Ukraine in emergency talks with EU neighbours on gas imports

* Current capacity for EU gas flows to Ukraine around 5 bcm

* Slovakia could provide more gas but it would take months

* Regulatory hurdles have so far prevented more flows (Adds U.S. comments, paragraph 10)

By Pavel Polityuk and Henning Gloystein

KIEV/LONDON, April 4 (Reuters) - Ukraine is in emergency talks with European Union neighbours on the possibility of importing natural gas from the West, following a leap in the price it pays for Russian supplies, Prime Minister Arseny Yatseniuk said on Friday.

The urgency of securing affordable supplies has grown since Moscow - which annexed Crimea from Ukraine last month - raised its discounted gas tariff for Kiev twice this week, almost doubling it in three days.

Yatseniuk told reporters that one possibility was "reverse flows", in which EU countries would send gas back down pipelines normally used in the transit of Russian supplies through Ukraine to the West.

"We are carrying out emergency talks with our European partners. One way to solve the problem is reverse gas from EU countries," he said, adding that the main candidates for imports were Slovakia, Hungary and Poland.

Ukraine, which is in an economic crisis, covers half its needs with Russian gas. However, relations between the countries became hostile after protesters ousted pro-Moscow president Viktor Yanukovich in February and Russia seized Crimea, leading to the worst East-West crisis since the Cold War.

Yatseniuk said it was possible to send gas down the pipelines in the opposite direction to the normal east-west flow. "On a technical level, the idea of reverse gas raises no problems, and we hope our European partners make the right decision. If it will be to reverse, then it means the price for gas will be $150 dollars lower than Russian gas."

Russia has raised the price to $485 per 1,000 cubic metres, meaning Gazprom, Russia's monopoly gas exporter, charges Kiev about the same as other customers in central Europe. Ukraine will soon get money from the International Monetary Fund under a new loan package but faces large debts and its economy is in chaos.

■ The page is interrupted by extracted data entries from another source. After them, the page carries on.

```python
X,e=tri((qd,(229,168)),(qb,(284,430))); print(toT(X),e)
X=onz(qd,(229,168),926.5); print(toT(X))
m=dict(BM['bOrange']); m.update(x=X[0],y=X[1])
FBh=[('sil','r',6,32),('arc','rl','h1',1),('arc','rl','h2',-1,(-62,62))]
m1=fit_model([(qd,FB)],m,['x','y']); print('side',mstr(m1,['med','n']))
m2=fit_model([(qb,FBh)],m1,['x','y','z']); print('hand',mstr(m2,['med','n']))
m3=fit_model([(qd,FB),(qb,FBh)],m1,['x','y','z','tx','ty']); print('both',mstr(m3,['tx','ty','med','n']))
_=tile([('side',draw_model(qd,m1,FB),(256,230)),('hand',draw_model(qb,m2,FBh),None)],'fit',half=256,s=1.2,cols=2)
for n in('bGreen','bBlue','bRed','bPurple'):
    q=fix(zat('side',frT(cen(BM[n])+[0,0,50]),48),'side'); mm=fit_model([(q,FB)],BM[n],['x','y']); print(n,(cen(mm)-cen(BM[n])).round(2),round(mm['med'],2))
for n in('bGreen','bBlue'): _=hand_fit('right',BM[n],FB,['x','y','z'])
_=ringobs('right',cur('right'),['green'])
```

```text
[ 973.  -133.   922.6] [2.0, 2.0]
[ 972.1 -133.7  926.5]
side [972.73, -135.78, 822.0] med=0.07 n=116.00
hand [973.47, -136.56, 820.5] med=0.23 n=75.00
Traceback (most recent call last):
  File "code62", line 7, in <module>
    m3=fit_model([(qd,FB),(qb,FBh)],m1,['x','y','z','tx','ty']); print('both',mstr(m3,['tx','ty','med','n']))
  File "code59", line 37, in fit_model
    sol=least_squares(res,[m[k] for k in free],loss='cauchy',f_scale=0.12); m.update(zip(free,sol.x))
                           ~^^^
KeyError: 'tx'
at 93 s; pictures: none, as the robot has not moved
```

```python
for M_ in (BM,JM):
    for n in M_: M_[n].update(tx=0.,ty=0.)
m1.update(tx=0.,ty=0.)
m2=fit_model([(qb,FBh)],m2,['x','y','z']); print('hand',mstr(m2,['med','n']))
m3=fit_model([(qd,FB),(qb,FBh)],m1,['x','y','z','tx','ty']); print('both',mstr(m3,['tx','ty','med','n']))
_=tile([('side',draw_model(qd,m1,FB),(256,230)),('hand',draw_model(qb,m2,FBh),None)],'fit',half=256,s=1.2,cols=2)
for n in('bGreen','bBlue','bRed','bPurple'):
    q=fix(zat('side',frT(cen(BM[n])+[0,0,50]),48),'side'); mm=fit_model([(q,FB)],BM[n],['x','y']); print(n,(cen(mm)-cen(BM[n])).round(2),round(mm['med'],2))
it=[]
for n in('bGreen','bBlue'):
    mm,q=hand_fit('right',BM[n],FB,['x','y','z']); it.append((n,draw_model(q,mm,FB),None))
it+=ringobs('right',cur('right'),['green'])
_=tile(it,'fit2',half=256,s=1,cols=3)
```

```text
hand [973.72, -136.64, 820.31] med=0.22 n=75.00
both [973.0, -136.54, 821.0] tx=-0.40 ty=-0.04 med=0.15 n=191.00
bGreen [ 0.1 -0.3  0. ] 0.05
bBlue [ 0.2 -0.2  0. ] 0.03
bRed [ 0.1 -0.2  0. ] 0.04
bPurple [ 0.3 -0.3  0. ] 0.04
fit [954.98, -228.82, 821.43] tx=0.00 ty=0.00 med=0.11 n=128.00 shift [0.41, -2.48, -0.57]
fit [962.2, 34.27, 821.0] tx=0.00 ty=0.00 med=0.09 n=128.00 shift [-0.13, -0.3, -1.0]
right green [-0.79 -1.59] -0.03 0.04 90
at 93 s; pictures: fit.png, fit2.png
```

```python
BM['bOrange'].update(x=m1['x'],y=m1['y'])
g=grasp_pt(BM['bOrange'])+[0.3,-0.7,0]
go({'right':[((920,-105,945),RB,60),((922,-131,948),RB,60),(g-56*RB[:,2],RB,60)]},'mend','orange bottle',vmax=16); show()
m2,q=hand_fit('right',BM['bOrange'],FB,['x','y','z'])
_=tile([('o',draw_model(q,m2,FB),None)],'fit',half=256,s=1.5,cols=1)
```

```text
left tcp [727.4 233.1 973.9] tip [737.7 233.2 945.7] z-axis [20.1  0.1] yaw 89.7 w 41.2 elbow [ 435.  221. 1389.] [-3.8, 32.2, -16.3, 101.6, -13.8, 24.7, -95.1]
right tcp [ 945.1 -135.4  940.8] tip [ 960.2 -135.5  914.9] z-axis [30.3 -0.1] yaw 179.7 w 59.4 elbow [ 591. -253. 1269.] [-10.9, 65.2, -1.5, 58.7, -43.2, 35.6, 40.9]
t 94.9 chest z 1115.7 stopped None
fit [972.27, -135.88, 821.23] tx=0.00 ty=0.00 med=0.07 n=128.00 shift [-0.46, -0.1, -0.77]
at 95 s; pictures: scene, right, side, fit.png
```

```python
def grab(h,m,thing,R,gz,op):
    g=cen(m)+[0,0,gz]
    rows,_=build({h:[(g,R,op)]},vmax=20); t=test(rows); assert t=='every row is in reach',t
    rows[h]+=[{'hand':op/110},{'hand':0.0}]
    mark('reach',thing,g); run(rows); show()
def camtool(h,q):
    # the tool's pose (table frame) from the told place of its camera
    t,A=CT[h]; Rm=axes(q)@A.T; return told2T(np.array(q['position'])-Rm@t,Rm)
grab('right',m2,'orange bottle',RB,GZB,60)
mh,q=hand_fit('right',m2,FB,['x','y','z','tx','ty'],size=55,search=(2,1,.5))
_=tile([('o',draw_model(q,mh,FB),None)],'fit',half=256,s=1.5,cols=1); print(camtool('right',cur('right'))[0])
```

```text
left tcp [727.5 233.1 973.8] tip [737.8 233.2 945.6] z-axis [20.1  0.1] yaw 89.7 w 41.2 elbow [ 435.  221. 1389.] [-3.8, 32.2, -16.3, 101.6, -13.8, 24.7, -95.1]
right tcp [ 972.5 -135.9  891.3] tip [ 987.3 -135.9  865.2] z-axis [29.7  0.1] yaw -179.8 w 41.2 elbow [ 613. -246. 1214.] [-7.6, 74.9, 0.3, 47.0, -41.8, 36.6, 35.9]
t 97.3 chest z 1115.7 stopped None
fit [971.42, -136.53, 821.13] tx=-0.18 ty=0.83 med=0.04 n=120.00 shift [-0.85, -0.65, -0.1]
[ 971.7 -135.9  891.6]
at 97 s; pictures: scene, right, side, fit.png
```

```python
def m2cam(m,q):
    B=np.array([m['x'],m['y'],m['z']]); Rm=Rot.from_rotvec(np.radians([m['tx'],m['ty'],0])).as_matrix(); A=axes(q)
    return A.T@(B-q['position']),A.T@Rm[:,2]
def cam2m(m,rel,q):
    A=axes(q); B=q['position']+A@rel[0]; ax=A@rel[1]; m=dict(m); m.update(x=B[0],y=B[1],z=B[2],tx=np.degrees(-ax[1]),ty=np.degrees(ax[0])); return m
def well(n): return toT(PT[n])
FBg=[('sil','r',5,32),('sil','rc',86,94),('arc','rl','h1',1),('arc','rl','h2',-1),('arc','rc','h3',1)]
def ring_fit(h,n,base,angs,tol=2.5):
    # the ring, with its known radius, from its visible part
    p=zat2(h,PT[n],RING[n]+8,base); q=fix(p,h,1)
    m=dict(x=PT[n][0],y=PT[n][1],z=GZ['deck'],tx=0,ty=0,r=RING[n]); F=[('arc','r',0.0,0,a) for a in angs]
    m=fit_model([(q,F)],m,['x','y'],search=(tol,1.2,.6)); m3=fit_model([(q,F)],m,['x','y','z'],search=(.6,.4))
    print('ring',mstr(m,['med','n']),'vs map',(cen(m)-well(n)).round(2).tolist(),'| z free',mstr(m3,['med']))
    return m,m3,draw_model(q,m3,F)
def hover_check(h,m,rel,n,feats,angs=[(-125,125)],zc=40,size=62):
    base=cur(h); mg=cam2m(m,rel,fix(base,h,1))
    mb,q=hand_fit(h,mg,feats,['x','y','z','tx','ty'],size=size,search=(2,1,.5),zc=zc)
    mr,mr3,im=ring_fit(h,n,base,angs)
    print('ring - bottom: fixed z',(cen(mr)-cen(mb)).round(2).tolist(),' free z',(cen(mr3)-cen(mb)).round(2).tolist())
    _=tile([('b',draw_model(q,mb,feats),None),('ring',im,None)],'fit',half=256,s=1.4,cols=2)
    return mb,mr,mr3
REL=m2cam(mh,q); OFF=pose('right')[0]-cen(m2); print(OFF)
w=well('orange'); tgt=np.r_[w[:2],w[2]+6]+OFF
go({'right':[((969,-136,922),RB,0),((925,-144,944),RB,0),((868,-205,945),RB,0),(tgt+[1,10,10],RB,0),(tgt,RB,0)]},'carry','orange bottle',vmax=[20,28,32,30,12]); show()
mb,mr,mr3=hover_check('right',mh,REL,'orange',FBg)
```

The discounted price had been part of Moscow's strategy of keeping Ukraine, a fellow former Soviet republic, under its political influence and discouraging Kiev from building closer ties with the EU. Yanukovich's rejection of an EU trade and cooperation deal set off the protests that brought him down.

Yatseniuk has called the price increases unacceptable and warned that he also expects Moscow to increase pressure on Kiev by limiting supplies. Russia has frequently used energy as a political weapon in dealing with its neighbours, and European customers are concerned it might again cut off deliveries.